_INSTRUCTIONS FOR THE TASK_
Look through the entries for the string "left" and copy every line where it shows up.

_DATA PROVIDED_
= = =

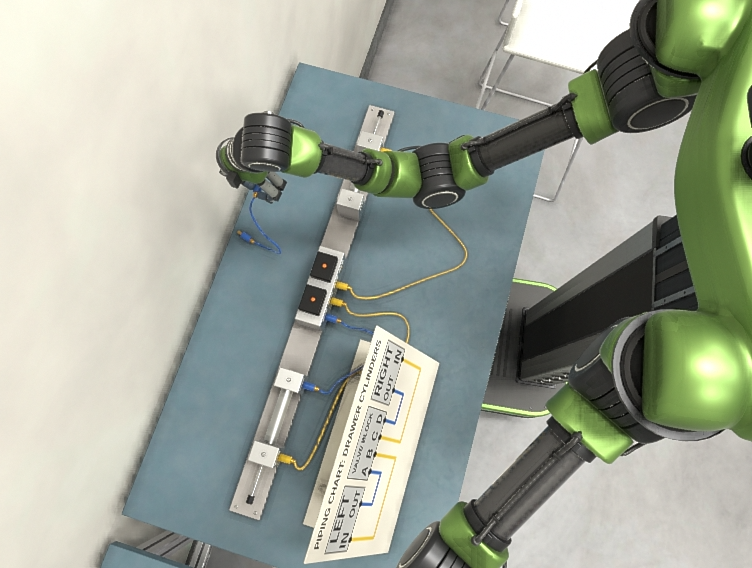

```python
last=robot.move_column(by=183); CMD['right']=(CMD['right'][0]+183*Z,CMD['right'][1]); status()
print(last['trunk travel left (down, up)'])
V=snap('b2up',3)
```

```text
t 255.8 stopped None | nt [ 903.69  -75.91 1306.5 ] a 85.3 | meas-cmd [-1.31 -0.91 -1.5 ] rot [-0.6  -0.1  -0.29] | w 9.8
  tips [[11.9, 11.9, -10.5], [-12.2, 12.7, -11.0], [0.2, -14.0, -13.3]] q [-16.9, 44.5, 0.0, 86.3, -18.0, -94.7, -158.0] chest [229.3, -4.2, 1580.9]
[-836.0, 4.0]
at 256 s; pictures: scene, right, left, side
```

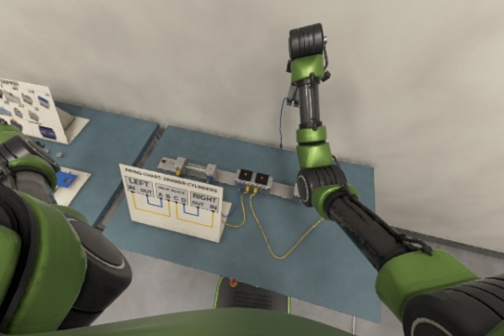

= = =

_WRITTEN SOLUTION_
print(last['trunk travel left (down, up)'])
at 256 s; pictures: scene, right, left, side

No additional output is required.